Before I went on vacation I promised to write a letter to a key city official reflecting the views of our neighborhood commission on a crucial matter. Two weeks later the letter was unwritten and try as I might I could not recall our position.

So I'm going to take a break  I have already resigned from several committees. I retire from the neighborhood commission at the end of this year and as assistant den leader of Den One, Pack 595 as soon as I can. I shall refuse all offers to become the indentured servant of any political candidates by serving on their campaign committees or promising "to help-out in precinct 27". I will decline all nominations and refuse all elections.

Please do not consider me irresponsible or Indifferent. I just would like to lay the ghost of Joe Hill to rest for a while to explore what I trust is a vast field between hyperactivity and civic catatonia. I will stuff your envelopes if I have time and I will work the polls on election day for any friend or otherwise worthy candidate.! will even come to some of your meetings. But do not presume from these acts that I am back on your phone list.

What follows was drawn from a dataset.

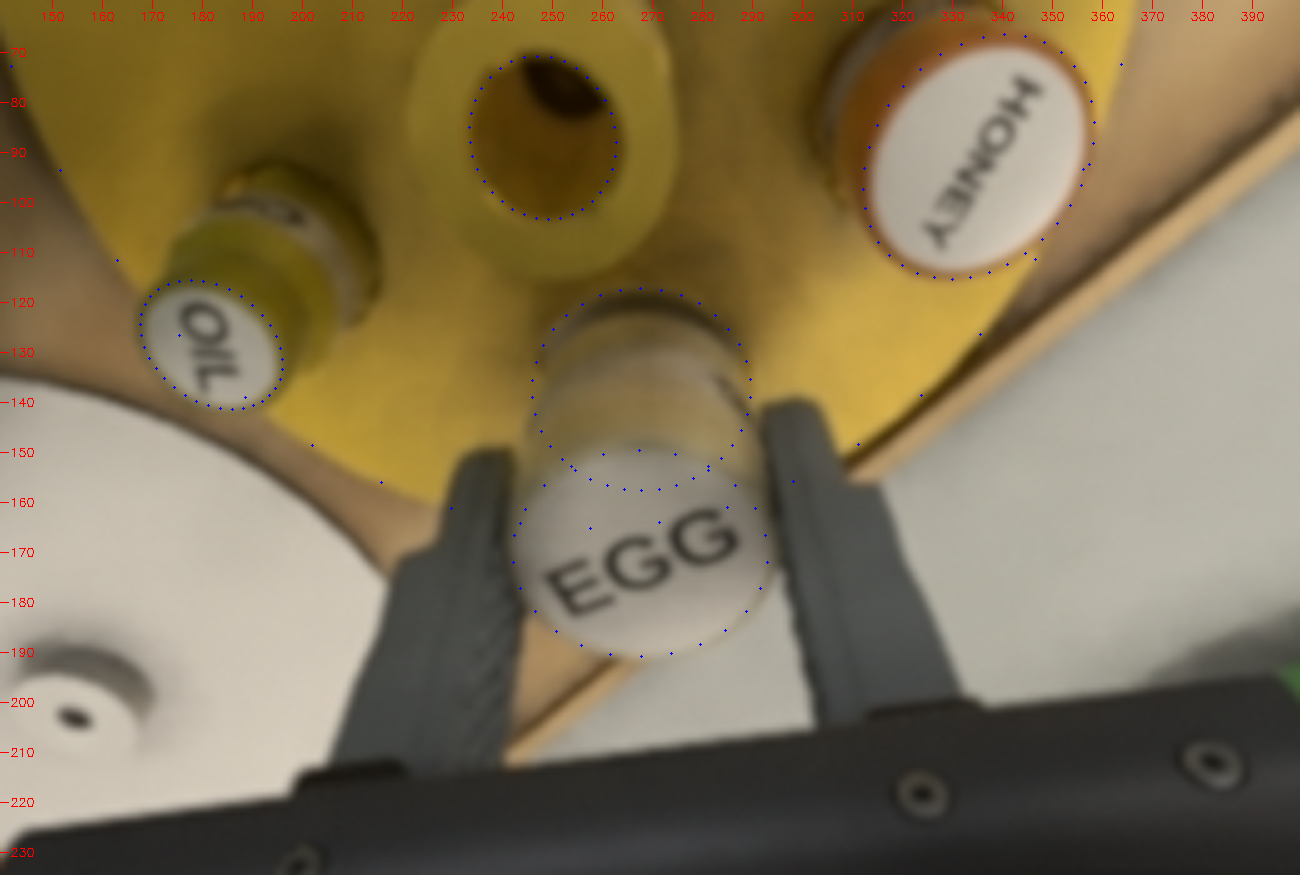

Besides, there are others. In my neighborhood alone I estimate there are 1500 able citizens who have not yet served on any committee and more who have never served on yours. A list of registered voters is attached so you won't feel I am deserting you completely. I may come back out of anger or boredom or because somebody grabs me at a weak moment and .says, 'It really won't take much time." But don't count on it. For the interim, just consider me tabled until time uncertain. Hearing no further business, I rule myself out of order and move to adjourn.